La norme SGML, la plus répandue, a été présentée en détails par Jacqueline Joulin de chez Berger-Levrault, qui a cité, parmi les organismes où cette norme est déjà bien implantée, l'Aérospatiale, les Télécommunications, l'Office des publications de la Communauté européenne.
Pour que ce langage de programmation soit cohérent, il convient d'établir la définition de type de document ou DTD, sans laquelle un document SGML n'existe pas. C'est en fait le modèle servant à décrire la structure hiérarchique du document (analyse verticale). SGML est donc le langage qui permet d'établir un programme, la DTD. Michel Biezunski, consultant Moderato, voit dans ce langage « un moyen de rendre les documents indépendants des systèmes sur lesquels ils ont été créés. Avec SGML, on fait entrer une structure à l'intérieur du texte. On isole le cœur de l'information de sa présentation et de son formatage. »
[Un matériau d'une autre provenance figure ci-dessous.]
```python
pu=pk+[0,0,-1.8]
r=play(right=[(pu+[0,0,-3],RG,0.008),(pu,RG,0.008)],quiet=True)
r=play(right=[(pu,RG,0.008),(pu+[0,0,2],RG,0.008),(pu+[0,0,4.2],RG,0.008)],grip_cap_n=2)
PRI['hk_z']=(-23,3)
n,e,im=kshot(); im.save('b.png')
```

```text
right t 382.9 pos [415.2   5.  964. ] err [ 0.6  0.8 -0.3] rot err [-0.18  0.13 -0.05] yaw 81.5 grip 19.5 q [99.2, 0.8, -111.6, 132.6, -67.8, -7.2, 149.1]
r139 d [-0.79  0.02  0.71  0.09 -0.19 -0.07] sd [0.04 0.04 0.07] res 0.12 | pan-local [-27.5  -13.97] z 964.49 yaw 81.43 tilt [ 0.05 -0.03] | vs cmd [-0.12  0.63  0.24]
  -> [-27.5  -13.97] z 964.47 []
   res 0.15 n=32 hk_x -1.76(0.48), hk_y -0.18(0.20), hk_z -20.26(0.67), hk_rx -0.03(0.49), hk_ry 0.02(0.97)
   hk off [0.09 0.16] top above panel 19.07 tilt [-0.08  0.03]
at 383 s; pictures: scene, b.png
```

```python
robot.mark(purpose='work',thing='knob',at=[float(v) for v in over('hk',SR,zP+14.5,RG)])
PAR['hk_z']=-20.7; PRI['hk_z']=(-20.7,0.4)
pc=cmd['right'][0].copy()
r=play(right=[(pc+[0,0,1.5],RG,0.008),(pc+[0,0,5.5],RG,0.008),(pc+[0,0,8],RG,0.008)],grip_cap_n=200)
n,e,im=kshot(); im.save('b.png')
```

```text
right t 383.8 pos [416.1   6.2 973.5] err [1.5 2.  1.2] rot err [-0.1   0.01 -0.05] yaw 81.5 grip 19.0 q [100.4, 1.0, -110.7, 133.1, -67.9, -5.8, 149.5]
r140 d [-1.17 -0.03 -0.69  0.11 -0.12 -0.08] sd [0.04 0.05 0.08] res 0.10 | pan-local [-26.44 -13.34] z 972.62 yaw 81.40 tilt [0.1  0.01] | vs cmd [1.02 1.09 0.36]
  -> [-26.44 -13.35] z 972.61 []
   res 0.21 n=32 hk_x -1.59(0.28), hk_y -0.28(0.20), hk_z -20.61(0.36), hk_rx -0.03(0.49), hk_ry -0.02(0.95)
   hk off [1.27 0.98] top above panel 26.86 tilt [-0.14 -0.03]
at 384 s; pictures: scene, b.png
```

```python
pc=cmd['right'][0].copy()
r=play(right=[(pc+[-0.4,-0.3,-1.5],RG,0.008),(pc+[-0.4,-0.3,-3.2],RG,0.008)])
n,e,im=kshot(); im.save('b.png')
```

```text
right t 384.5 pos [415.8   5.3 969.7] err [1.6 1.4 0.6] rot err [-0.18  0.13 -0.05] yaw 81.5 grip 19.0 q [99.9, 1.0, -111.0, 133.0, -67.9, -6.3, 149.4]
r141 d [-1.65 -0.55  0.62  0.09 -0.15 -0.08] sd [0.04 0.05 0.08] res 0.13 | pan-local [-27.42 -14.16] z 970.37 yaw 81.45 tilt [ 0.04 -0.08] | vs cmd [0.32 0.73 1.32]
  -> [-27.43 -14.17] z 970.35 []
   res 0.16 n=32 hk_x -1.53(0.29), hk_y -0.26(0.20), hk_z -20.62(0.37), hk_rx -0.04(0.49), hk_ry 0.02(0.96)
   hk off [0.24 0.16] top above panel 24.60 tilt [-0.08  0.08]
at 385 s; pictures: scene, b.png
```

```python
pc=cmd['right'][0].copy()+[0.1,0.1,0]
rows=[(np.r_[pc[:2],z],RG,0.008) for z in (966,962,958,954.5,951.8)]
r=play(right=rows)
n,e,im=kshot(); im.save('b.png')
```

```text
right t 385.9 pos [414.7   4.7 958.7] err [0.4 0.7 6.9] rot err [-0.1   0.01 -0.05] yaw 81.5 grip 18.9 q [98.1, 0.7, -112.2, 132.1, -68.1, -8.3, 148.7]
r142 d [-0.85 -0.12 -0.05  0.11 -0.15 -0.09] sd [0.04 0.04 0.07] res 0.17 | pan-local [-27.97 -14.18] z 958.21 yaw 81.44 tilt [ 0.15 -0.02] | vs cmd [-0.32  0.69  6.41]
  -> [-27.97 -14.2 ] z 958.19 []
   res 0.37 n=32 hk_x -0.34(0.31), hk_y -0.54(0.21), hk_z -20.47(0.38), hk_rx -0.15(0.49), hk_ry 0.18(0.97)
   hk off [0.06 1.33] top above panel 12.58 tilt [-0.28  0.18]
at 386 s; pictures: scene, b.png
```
La satisfaction que certains ont pu éprouver à avoir navigué dans ces termes spécifiques avec plus ou moins de bonheur est de courte durée : DTD, SGML semblent déjà dépassés quand Michel Biezunski parle de méta DTD, de norme HyTime. SGML ne résolvant pas le problème des DTD hétérogènes, et une structure de document n'étant jamais figée, que se passe-t-il quand on veut changer de DTD ? Bien sûr, les informaticiens se sont penchés sur ce problème, et, grâce à HyTime, norme adoptée il y a un mois, on pourra lier entre elles des DTD. Ce langage de structure hypermédia s'appuie sur le langage SGML et est basé sur le modèle de la référence bibliographique : d'un support, on peut faire référence à n'importe quel autre support, on peut aussi faire référence à une oeuvre publiée à n'importe quelle époque et, enfin, on peut y avoir accès n'importe où. Les possibilités de consultation, avec HyTime seraient supérieures à celles qu'on a aujourd'hui. Mais, pour l'instant, il n'y a pas encore d'applications de cette norme.
Ce sont les coûts très élevés qui, ajoutés au trop-plein d'informations, à leur complexité, à leur volatilité, accélèrent le développement de nouvelles techniques, cherchant à repousser toujours plus loin dans le temps l'utilisation de documents, indépendamment de leur support et du système de saisie.